Virginia

Updated on October 12, 2023

This data is meant to be used for educational purposes to inform providers, patients, insurers, and state Medicaid agencies what genetic services may or may not be written into each state’s Medicaid policy. The database is not meant to indicate or imply whether a certain program will cover a specific service, since many decisions are made on a case by case basis. If you have specific questions about whether a service is covered, you should reach out to your plan administrator.

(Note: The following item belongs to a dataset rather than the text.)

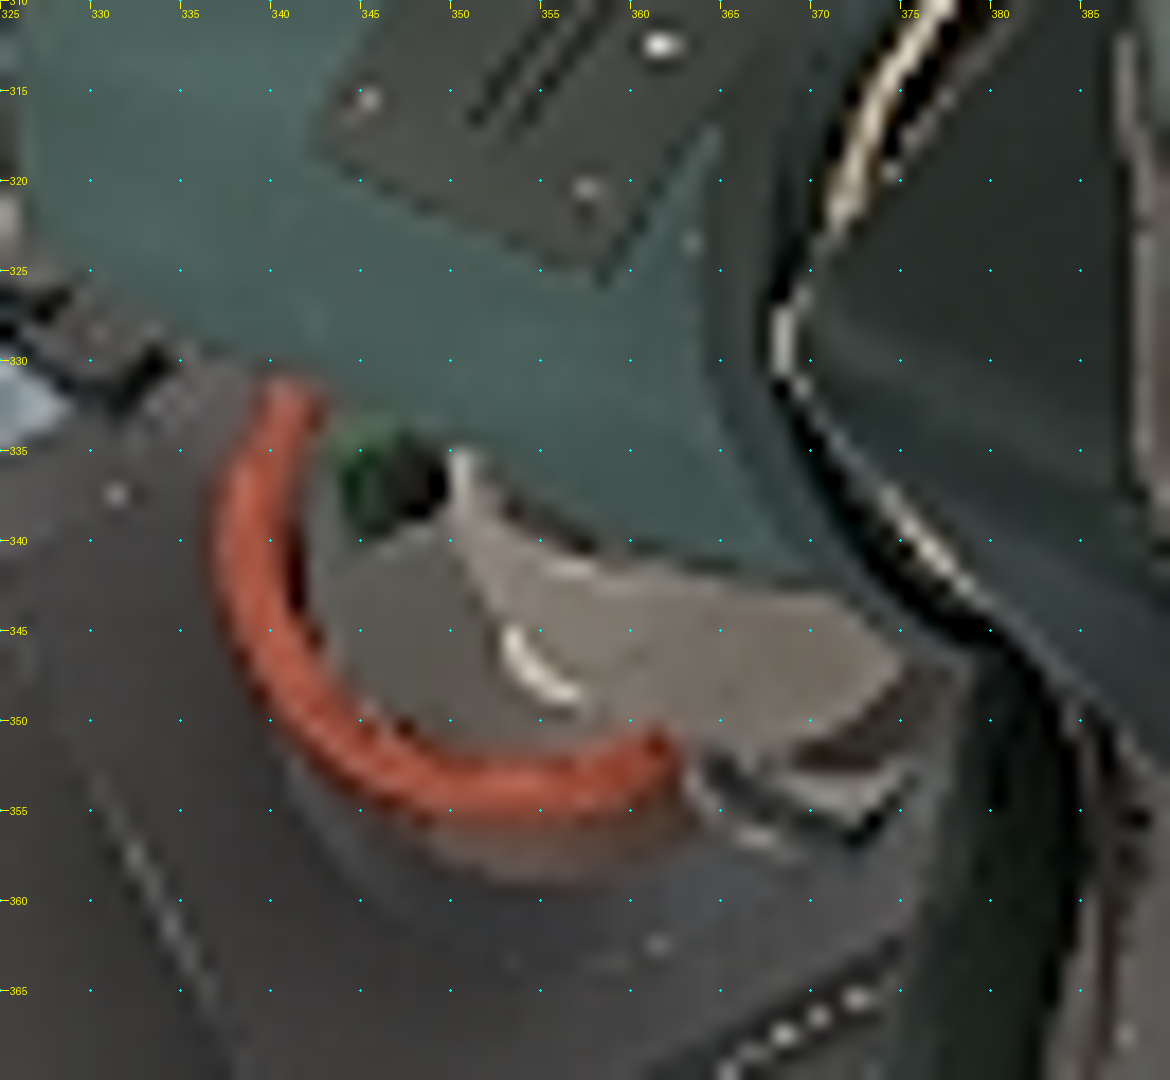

Please see this disclaimer below for more information.

Medicaid Coverage Information Published

Yes

State Contact Information

Cheryl Roberts
Director
Virginia Department of Medical Assistance
600 East Broad Street
Richmond, VA 23219
Phone: (804) 786-8099

https://medicaiddirectors.org/wp-content/uploads/2023/06/Public_DirectorsList_June2023-1.pdf

General Genetic Testing Criteria

DMAS considers genetic testing medically necessary to establish a molecular diagnosis of an inheritable disease when all of the following are met:

  1.  The member must display clinical features, or
  2.  Is at direct risk of inheriting the mutation in question (pre-symptomatic); and
  3. The result of the test will have a direct impact on the treatment being delivered to the member.

It is up to the primary physician to ensure that the aforementioned criteria are met for coverage of these tests. If these criteria are not met on retrospective review of claims by DMAS, then the payment for the physician and all related laboratory claims will be recovered.

Genetic Testing Not Covered

State Specific Definition

Genetic Services for Children

Genetic Counseling Requirement

No genetic counselor licensure requirement.

Genetic counseling is required prior to genetic testing.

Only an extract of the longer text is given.